Retries Aren't Free: The FinOps Math of LLM Retry Policies
A team I talked to last quarter found a $4,200 line item on their inference invoice that nobody could explain. The dashboard showed normal traffic. The latency graphs were flat. The cause turned out to be a single agent stuck in a polite retry loop for six hours, replaying a 40k-token tool chain with exponential backoff that capped out at thirty seconds and then started over. The retry policy was lifted verbatim from an internal SRE handbook written in 2019 for a JSON-over-HTTP service. It worked perfectly. It worked perfectly for the wrong system.

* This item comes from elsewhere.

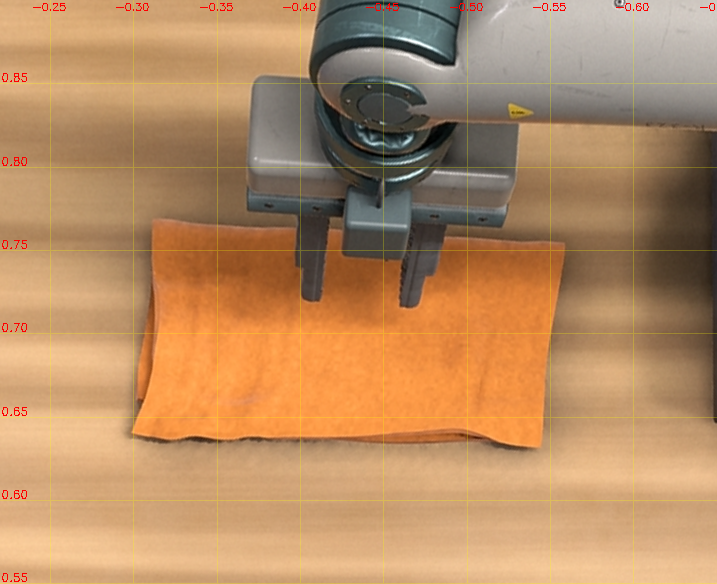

This is the bill that does not show up in capacity-planning spreadsheets. The retry-policy patterns the industry standardized on for stateless REST APIs assume three things that LLM workloads quietly violate: failures are transient, the cost of one extra attempt is bounded, and a retry has a meaningful chance of succeeding. Each assumption was load-bearing. Each one is now wrong, and the variance the cost model never captured is sitting at the bottom of every monthly invoice.
The teams that have not rebuilt their retry policy for token economics are paying a hidden tax that scales with the difficulty of the queries they were already most worried about — the long ones, the agentic ones, the ones with deep tool chains. The retry budget that classical resilience engineering hands you back as a safety net is, in an LLM stack, the rope.